Annie Louise Bliss was born on January 12, 1878, the daughter of William Henry Bliss and Anna Louisa Woods Bliss and the sister of Robert Woods Bliss. She attended Miss Hersey’s School in Boston, graduating in 1897. She married Charles Warren, a lawyer and legal scholar, on January 6, 1904; they resided first in Boston, Massachusetts, and, beginning in 1914, in Washington, D.C., at 1528 Eighteenth Street NW. They had no children. Annie Louise Bliss Warren was active in women’s affairs, serving as a Gray Lady with the American Red Cross at Walter Reed Army Hospital during the First World War and helping to found the Sulgrave Club, the Woman’s National Democratic Club, and the All Hallows Guild, which initiated and helped to finance the Bishop’s Garden at the National Cathedral in Washington, D.C. The Warrens established a fund at Harvard University to provide for a professional bibliographer dedicated to the American History holdings of the Harvard University Library and its long-term development, and a scholarship fund at the New England Conservatory of Music, where Charles Warren was a trustee.
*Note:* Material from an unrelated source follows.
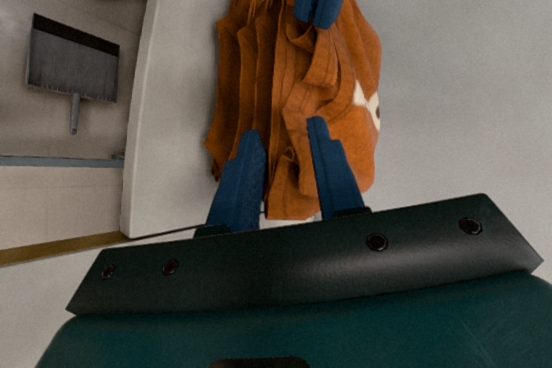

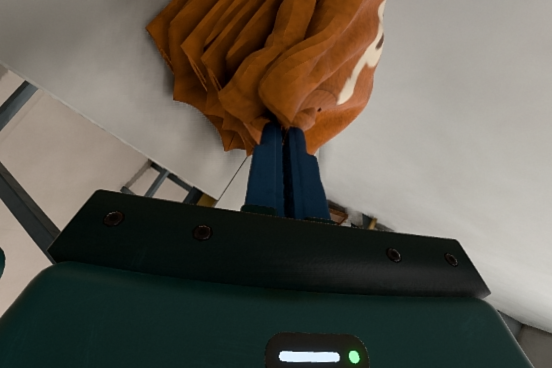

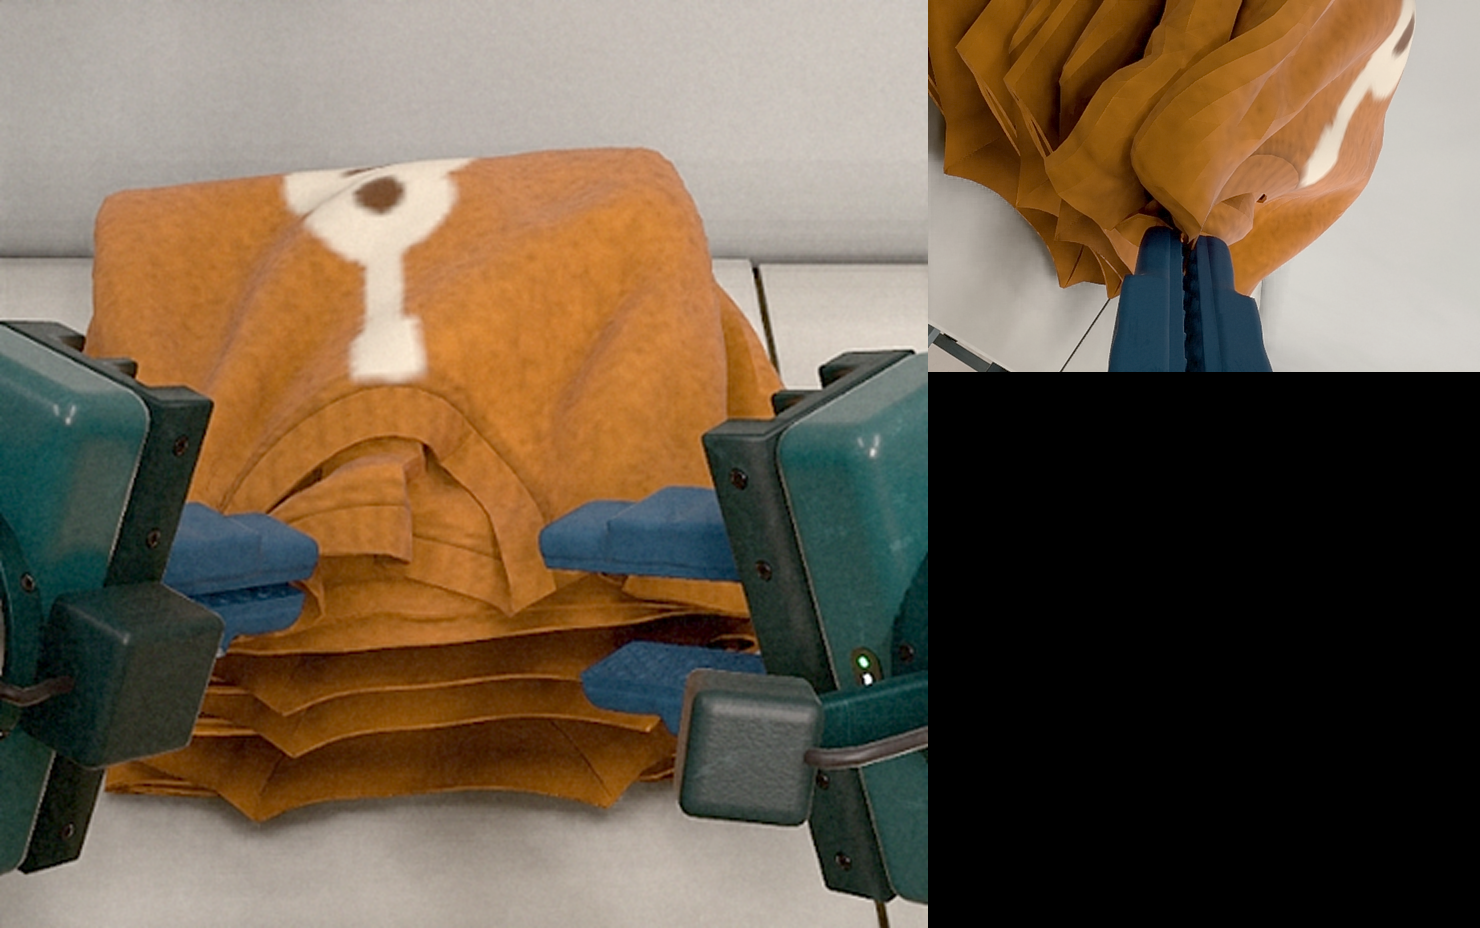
After her husband’s death, Annie Louise Bliss Warren contributed to the construction of the National Cathedral in his memory. She died in Washington, D.C., on August 3, 1964.


"Annie Louise, Capital Leader," The Washington Post and Times Herald, August 5, 1964.

M. A. DeWolfe Howe, "Charles Warren," Proceedings of the Massachusetts Historical Society, 3rd ser., 71 (October 1953–May 1957): 390–98.